Merck and GE Healthcare have formed a clinical study collaboration, license and supply agreement for use of [18F]Flutemetamol, an investigational positron emission tomography (PET) imaging agent, to support Merck's development of MK-8931, a novel oral beta amyloid precursor protein site cleaving enzyme (BACE) inhibitor and Merck's lead investigational candidate for Alzheimer's disease (AD).

Currently, AD is diagnosed by clinical examination (i.e., medical history, physical, neurological, psychiatric and neuropsychological exams, laboratory tests and MRI or CT scan). An AD diagnosis can only be confirmed through histopathological identification of characteristic features, including beta amyloid plaques, in post-mortem brain samples.

"There is a serious unmet need for a reliable method for measuring beta amyloid deposits to help physicians diagnose Alzheimer's disease at its different stages and study its progression," said Darryle Schoepp, Ph.D., senior vice president, head of neuroscience and ophthalmology, Merck Research Laboratories. "This agreement will allow us to employ an investigational imaging agent to help identify patients who might benefit from an anti-amyloid therapy and enable clinical evaluation of our lead BACE inhibitor candidate for Alzheimer's disease, MK-8931."
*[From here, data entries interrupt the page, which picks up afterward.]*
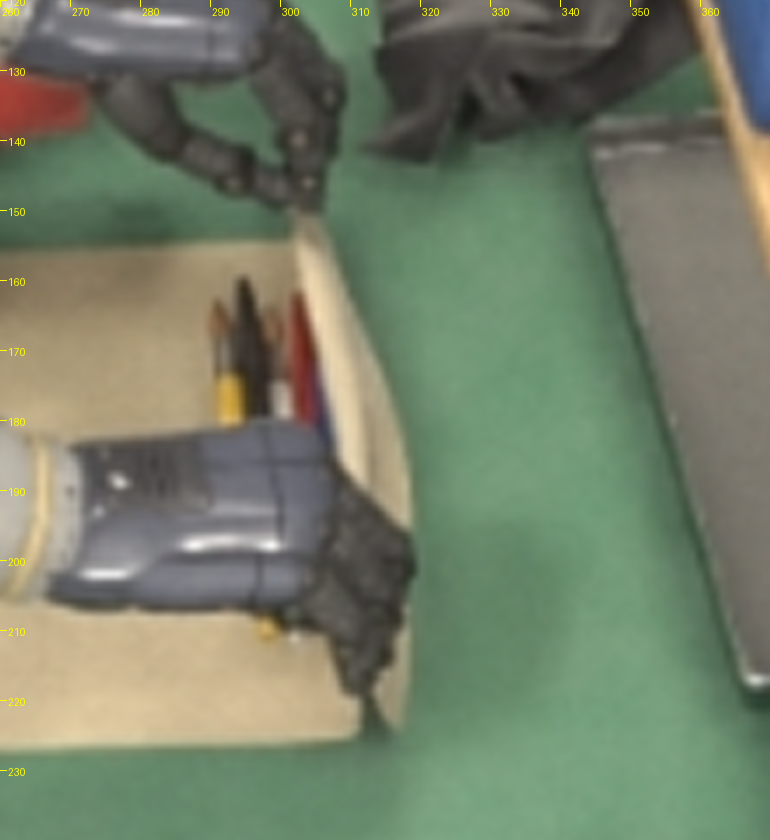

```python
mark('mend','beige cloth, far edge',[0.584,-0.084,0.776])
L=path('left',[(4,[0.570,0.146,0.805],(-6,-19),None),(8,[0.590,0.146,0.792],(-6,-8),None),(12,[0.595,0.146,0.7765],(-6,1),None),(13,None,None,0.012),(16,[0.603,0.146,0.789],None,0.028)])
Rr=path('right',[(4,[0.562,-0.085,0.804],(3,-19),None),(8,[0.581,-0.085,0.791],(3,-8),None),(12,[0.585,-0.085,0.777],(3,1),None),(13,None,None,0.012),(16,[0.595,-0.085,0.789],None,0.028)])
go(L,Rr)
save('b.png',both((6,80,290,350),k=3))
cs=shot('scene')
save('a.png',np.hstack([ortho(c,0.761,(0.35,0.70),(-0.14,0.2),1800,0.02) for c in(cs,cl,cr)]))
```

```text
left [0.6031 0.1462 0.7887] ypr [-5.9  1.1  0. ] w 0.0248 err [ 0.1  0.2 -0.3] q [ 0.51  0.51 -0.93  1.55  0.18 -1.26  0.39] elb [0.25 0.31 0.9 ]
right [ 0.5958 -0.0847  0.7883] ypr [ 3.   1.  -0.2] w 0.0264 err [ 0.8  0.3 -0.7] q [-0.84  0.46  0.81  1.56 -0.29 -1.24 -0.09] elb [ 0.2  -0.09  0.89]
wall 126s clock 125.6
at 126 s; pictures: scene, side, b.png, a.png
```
Through the collaboration, GE Healthcare will supply [18F]Flutemetamol to help select patients for clinical trials and evaluate this investigational agent as a companion diagnostic tool. A joint Merck and GE Healthcare imaging advisory committee will oversee the planned imaging studies.

"In clinical trials, [18F]Flutemetamol demonstrated consistent performance in the visual detection of beta amyloid in the brain when compared with histopathology data," said Jonathan Allis, general manager, PET, GE Healthcare Medical Diagnostics. "[18F]Flutemetamol imaging has the potential to be part of a larger diagnostic workup that may help doctors rule out Alzheimer's disease by reliably showing the absence of amyloid deposits in patients with unexplained loss of cognitive function."